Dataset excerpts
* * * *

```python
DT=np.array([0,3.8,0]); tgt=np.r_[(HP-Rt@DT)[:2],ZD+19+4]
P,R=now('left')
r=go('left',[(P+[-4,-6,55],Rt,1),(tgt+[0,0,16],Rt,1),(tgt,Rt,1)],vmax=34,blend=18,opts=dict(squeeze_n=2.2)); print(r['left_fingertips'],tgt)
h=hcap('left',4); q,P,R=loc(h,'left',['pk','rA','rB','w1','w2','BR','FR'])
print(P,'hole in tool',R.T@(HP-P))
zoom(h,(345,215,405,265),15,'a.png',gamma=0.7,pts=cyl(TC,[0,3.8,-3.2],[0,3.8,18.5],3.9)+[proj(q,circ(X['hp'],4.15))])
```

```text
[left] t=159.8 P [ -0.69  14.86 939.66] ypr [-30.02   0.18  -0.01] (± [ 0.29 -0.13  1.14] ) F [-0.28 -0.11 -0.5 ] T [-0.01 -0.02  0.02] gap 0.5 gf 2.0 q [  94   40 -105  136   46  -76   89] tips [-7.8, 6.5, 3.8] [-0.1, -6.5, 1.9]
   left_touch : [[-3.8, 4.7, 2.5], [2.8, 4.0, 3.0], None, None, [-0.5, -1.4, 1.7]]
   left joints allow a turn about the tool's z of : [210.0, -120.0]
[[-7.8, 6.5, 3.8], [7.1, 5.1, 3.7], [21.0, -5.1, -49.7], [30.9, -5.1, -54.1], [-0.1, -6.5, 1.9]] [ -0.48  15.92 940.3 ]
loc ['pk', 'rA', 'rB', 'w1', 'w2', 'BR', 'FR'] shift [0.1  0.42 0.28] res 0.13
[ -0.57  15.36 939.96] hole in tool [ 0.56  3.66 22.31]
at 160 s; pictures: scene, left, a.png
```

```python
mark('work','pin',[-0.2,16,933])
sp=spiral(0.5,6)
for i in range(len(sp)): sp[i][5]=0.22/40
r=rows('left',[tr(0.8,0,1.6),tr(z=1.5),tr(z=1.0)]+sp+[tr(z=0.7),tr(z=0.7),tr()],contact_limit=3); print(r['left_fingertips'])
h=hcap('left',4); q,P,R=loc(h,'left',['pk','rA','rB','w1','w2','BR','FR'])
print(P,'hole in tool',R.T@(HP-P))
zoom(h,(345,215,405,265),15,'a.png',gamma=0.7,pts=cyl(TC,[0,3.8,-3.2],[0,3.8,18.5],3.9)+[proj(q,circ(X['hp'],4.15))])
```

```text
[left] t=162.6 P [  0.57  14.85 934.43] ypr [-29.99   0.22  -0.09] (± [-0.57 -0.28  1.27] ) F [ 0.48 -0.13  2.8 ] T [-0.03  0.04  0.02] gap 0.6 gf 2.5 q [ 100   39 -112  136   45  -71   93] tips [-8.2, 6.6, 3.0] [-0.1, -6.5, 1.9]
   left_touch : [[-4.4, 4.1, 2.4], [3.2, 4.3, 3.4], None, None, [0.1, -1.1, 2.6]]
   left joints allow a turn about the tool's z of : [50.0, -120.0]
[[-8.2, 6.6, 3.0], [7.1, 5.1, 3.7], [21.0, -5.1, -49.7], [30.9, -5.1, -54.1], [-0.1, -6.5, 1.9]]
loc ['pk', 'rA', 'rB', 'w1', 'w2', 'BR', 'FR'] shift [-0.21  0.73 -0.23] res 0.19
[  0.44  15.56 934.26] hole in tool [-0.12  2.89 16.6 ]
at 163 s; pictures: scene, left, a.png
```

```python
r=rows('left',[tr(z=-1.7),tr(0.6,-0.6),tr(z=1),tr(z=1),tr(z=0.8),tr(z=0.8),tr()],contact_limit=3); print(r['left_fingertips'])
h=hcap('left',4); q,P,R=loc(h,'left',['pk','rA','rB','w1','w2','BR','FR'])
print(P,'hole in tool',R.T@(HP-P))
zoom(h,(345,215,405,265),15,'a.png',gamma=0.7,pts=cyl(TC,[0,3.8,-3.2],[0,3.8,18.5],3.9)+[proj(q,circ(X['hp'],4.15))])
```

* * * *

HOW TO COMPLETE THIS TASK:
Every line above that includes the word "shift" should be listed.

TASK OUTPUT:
loc ['pk', 'rA', 'rB', 'w1', 'w2', 'BR', 'FR'] shift [0.1  0.42 0.28] res 0.13
loc ['pk', 'rA', 'rB', 'w1', 'w2', 'BR', 'FR'] shift [-0.21  0.73 -0.23] res 0.19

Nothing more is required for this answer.